TIRANA, Jan. 5 – Albania held a census last year and its preliminary results in late December showed that the country’s population has dropped over the past decade because of emigration and lower fertility.
Albania’s population was 2.831 million in 2011, compared to 3.069 million in 2001. Men slightly outnumbered women, by 0.2 percent. The census also showed that the majority of Albanians, 53.7 percent, now live in urban areas. The urban residents had outnumbered the rural population for the first time in the history of censuses in Albania. Population density was 98.5 persons per square kilometer.
More than 1 million Albanians living in Western Europe and the U.S. were not included in October’s census.
These were the first results and the full ones are expected to come out later this spring.

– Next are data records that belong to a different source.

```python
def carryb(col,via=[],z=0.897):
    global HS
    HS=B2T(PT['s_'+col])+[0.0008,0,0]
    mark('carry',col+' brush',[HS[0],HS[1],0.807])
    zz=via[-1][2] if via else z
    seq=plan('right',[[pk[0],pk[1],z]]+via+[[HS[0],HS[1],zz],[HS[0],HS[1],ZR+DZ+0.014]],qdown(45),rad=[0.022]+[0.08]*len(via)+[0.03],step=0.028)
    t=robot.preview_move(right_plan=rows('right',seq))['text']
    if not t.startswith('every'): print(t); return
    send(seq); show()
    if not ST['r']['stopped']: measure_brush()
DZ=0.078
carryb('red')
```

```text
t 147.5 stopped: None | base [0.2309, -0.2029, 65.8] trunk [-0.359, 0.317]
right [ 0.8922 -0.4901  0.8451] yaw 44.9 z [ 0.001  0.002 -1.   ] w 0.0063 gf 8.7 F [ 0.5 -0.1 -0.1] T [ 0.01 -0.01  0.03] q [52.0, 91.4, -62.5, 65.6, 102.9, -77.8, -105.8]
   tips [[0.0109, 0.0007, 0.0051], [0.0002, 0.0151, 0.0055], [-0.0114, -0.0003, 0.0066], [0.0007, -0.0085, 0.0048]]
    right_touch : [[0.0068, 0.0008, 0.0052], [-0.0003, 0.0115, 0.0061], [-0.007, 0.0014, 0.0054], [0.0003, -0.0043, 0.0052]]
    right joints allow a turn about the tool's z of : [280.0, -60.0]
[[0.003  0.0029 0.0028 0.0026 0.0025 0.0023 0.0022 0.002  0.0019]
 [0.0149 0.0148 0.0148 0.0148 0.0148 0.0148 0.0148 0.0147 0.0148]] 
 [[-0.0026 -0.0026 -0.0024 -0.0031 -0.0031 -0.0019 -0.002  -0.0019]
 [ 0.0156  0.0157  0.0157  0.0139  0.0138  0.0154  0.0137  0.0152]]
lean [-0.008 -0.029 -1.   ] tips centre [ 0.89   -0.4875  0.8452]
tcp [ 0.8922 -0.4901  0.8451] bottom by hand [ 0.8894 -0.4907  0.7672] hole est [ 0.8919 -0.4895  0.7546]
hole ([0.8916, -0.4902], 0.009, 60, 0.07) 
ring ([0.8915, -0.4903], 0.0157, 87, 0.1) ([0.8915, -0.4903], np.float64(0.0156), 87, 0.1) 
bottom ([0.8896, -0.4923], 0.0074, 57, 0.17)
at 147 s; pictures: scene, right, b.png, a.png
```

Some civic groups and also the minorities complained about the census, its two questions on ethnicity and also religious affiliation.
Albania has some minority groups: Greeks, Macedonians, Serbs, Montenegrins, Vlachs, Roma and Egyptians. They also have complained of the censusand have said they would pursue a lawsuit at the European Court of Human Rights in Strasbourg, following Albania’s Constitutional Court ruling to erase the category “nationality” in legal and civil registries as it considered that not necessary to include on the census forms to enumerate the population in Albania.
The Albanian court acted on the legal challenge issued by several local judges as well as the Red and Black Alliance, one of the main opponents of recording ethnicity and religious identity in the Albanian census that took place last October.
The minorities claim the government openly discriminates them by making it unconstitutional for citizens to be of any other nationality than Albanian. Some already sent protest letters prior to deciding to challenge the court ruling in Strasbourg and some also called on their members to neglect the census.
But the government claimed it was a success and Prime Minister Sali Berisha ironized all opponents turning down their claims and figuring out that Albanians may now claim to be an urban country.
Only a small fraction of the population did not take part in the census.
The census is held every decade in all countries and also in the EU member countries. At this moment it is normal for Albania too to hold it. The census normally only reflects the data needed for the government and also for general statistics.
But in this country there are likely other hidden threats that make the civic groupings to oppose it.